人間、不安な時はいつでもふわふわなものに惹かれるものである。その点、大容量サイズのベッドは今の不安を受け止めるのに適しているように見えた。何せ物凄く暖かそうだし。
 あと数秒遅かったら、策間はベッドにダイブして夢の続きを見ていたことだろう。そうならなかったのは、純粋に運が良かったか勘が良かったかのどちらかだ。全体重をベッドに預ける直前で、策間はシーツの上の先客に気が付いたのだった。
「あ……?」
 始めはなんだったのかよくわからなかった。波打つ白いシーツの上で、それはあまりに色の濃い物体だった。それに、人間として見るにはやけに細い。余計なものを削ぎ落した肉体、と呼べば聞こえがいいようだけど、ベッドの上のそれは、何だかずっと大切なものを失っているように見えた。黒く落ち窪んだ目。長い影のように見える肉体。

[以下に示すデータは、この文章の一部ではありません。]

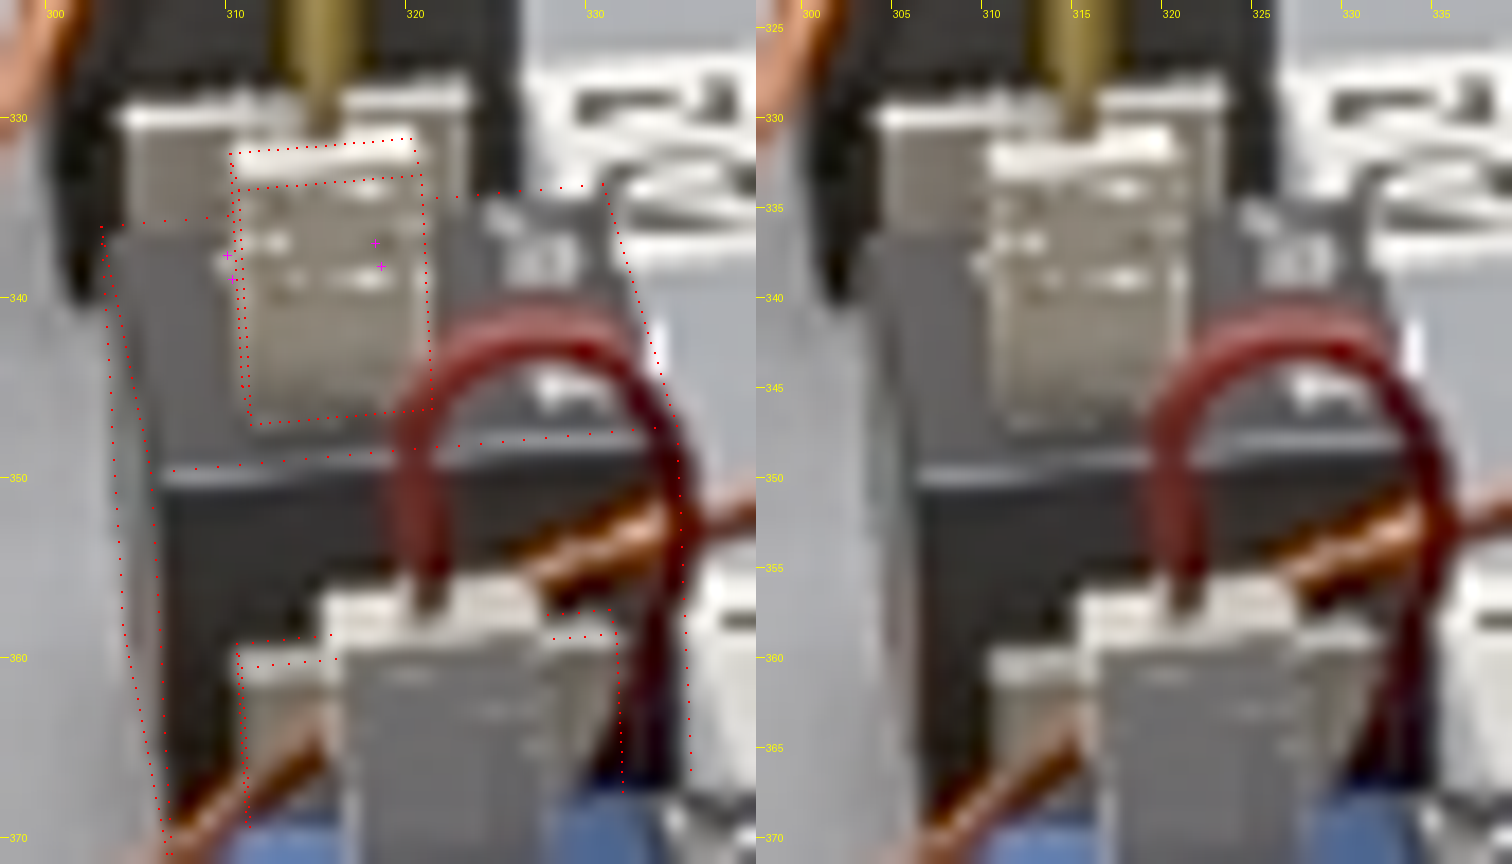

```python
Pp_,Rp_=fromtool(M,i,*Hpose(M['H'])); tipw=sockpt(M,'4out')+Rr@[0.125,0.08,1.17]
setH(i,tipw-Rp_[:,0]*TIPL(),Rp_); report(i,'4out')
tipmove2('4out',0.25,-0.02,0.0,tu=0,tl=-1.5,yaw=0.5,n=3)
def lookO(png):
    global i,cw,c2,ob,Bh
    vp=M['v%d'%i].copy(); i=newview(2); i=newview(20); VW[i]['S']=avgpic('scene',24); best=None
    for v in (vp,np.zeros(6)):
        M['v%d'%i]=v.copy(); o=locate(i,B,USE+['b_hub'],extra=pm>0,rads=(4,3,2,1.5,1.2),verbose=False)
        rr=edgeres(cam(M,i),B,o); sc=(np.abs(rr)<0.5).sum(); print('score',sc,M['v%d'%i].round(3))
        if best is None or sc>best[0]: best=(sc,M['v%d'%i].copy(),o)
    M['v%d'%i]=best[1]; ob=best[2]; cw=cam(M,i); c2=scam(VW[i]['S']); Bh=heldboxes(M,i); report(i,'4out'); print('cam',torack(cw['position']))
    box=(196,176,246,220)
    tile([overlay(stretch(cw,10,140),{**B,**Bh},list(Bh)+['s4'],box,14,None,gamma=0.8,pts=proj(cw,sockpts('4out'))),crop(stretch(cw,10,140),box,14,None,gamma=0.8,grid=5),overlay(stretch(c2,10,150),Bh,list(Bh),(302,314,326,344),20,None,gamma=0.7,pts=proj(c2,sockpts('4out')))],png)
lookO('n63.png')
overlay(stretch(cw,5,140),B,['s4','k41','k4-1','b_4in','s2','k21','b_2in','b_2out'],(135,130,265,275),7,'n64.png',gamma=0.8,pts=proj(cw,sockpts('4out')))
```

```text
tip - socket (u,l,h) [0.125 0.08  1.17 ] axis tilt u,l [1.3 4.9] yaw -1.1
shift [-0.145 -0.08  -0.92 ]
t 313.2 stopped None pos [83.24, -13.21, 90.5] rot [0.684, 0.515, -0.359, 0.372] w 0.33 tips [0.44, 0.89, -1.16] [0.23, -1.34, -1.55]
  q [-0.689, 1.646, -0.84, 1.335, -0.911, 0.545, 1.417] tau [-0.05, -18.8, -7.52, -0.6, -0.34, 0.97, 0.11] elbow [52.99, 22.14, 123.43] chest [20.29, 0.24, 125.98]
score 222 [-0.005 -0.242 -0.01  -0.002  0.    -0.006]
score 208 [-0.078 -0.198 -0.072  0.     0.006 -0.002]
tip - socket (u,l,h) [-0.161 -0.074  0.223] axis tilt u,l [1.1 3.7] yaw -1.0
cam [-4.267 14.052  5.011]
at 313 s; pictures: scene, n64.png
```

 その正体に気が付いた時、策間は絶叫しながら床に転がった。
 ベッドの上にあったのは、見紛うことなき焼死体だった。名探偵の助手をやっている彼でさえも、数回しか見たことのない死体である。酷い有様になっているというのに、その死体は恭しくベッドに寝かされているのだ。そのアンバランスさが、一層気持ち悪かった。
 震えて床を這いずりながらも、策間の絶叫は止まらなかった。見知らぬ部屋、綺麗な調度品、そして焼死体。個々の要素だけでも十分に受け入れがたいものなのに、それらが一気に策間のことを襲っている。耐えられるはずがなかった。

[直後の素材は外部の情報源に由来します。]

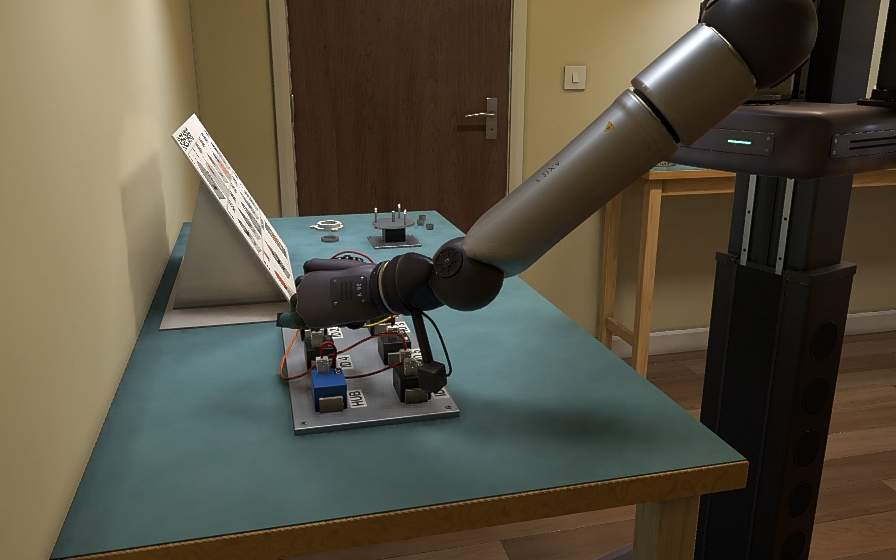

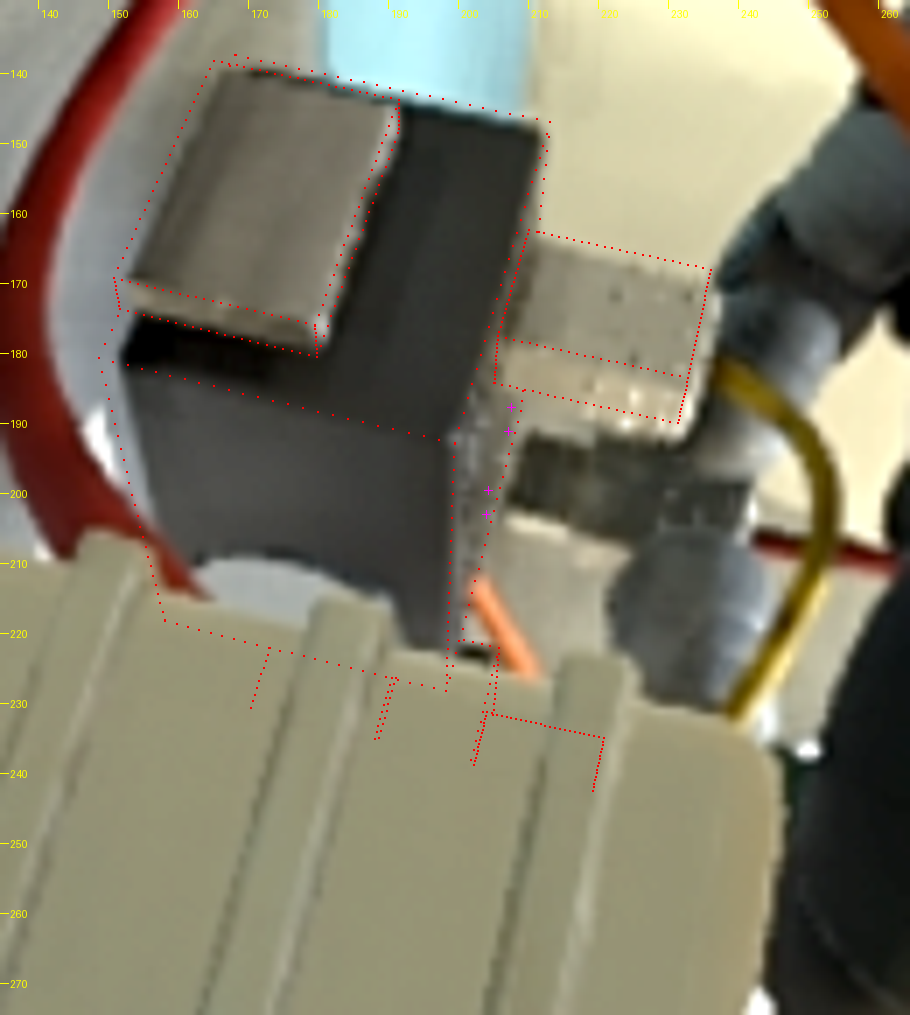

 それでも素直に叫ぶことで、少しだけ気分が落ち着いた。ここまでくると悪夢か猟奇事件のどちらかである。不可解な状況に物騒な要素が投げ込まれたら、それは単なる殺人事件だ。ここに自分の雇い主がいたら、冷静に部屋を分析するだろう。そう思って、もう一度部屋に目を凝らす。
 すると、わかりやすいところに更なるヒントがあった。最早ヒントとも呼べないかもしれない。殆ど明快な答えだ。壁の一面を使って、『それ』はこの部屋が何であるかを的確に示してくれていた。

『セックスしないと出られない部屋』

 優雅な明朝体で書かれたその言葉に、策間は素直に面食らった。出られない部屋、まではわかる。実際にこの部屋には出口が見当たらない。セックスの意味も一応わかる。策間だってれっきとした成人男性だ。でも、その二つが組み合わさると、もうどうしていいかわからない。セックスしないと出られない部屋。出られない部屋!

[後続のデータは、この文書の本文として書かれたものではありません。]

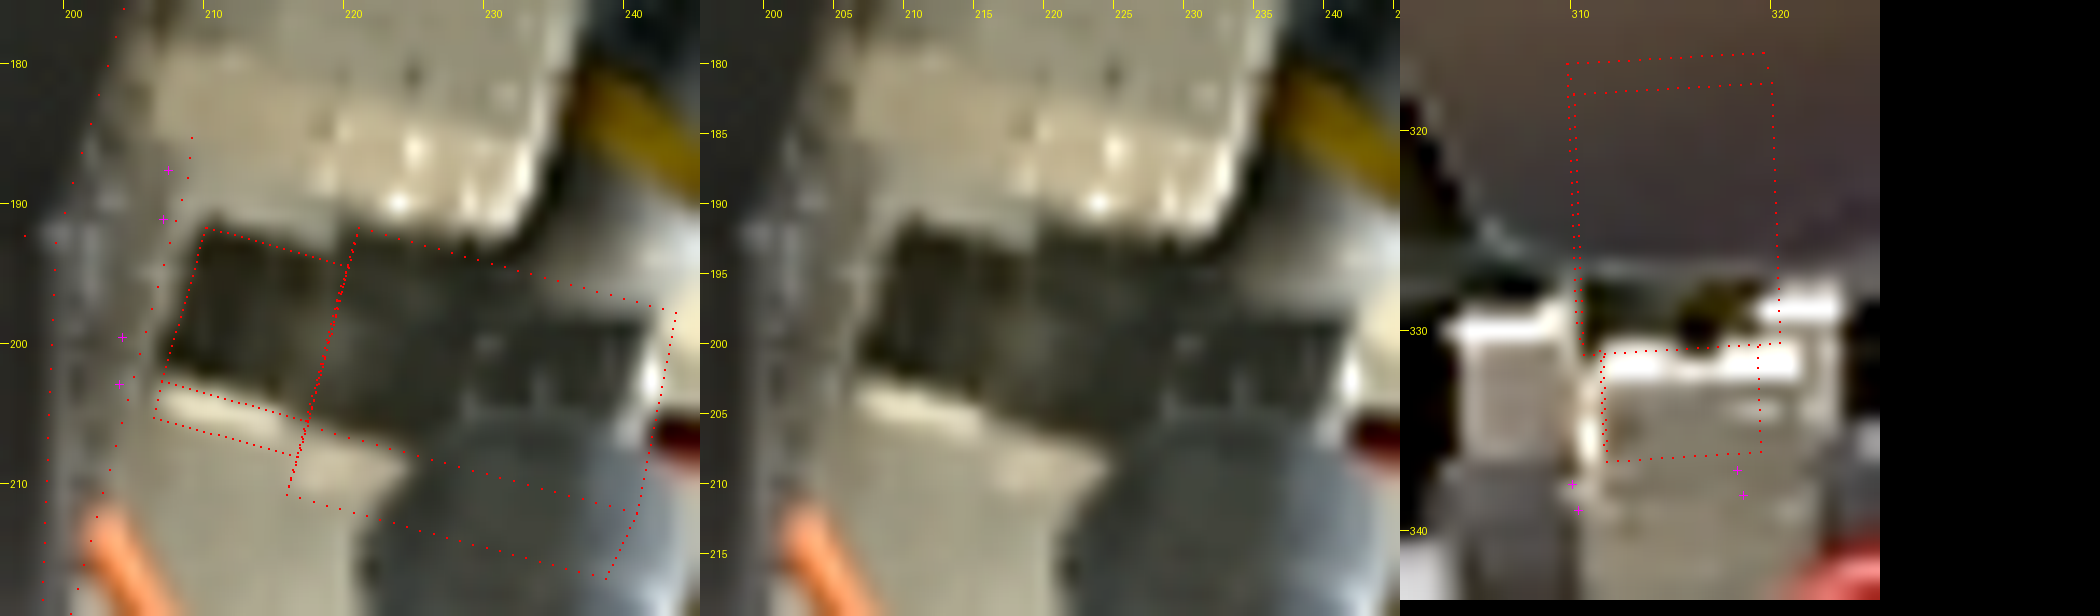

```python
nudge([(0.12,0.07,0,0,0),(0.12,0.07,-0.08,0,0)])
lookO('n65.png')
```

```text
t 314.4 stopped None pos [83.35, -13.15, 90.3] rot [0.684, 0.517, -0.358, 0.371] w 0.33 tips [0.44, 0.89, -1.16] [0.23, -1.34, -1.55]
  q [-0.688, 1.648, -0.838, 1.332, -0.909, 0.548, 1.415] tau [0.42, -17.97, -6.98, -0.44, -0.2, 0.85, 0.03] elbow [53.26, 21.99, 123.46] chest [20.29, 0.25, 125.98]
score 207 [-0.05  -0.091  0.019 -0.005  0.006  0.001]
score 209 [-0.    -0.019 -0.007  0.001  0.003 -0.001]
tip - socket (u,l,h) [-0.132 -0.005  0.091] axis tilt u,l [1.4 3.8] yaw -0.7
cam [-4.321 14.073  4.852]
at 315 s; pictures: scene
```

 さっきと同じくらいの声量で、策間は絶叫した。セックスしないと出られない部屋に、自分が閉じ込められている!
 正直、察しの悪い方ではない。ベッドに密室、寝かされた誰かとくれば、求められたことは分かる。ただ一つ度し難いのは、ベッドに寝かされているのがどう見ても死体であることだった。その一点が、事態を地獄に変えている。
 求められていることも、置かれている状況も理解した。けれど、それを実行出来るかと言われれば無理だと言わざるを得ない。……どんなパターンを想定しても出来ないだろう。悪夢のような状況に眩暈がした。
 どういう言葉で着飾ったとしても、怖くてたまらない。素直に怖い。泣いてもどうにもならないと理解しているのに、また涙が出てきてしまった。
 それでもどうにか落ち着けたのは、彼が探偵助手という奇特な職業に就いているからだった。彼は今までに人里離れた里の奇祭に巻き込まれたり、孤島での連続殺人に巻き込まれたり、その他諸々の人間の悪意に触れてきたのだ。少しばかり不条理な展開も、少しばかり凄惨な展開も、呑み込めない道理はない。
 無理矢理精神の安寧を計った策間は、とりあえず自分の所持品を確認することにした。RPGでは定番の行動である。とはいっても、目立つ荷物は無い。殆ど着の身着のまま連れてこられた状態なのだ。冬を越すのに頼もしい厚手のジャケットに、若干てかてかしてきた安物のスラックス。
 ジャケットの胸ポケットに入っていたのは、武器になりそうもないシャーペンとモレスキンの小洒落た手帳だけだ。そして、スラックスのポケットには、スマートフォンと携帯充電器。小銭も十六円ばかり入っている。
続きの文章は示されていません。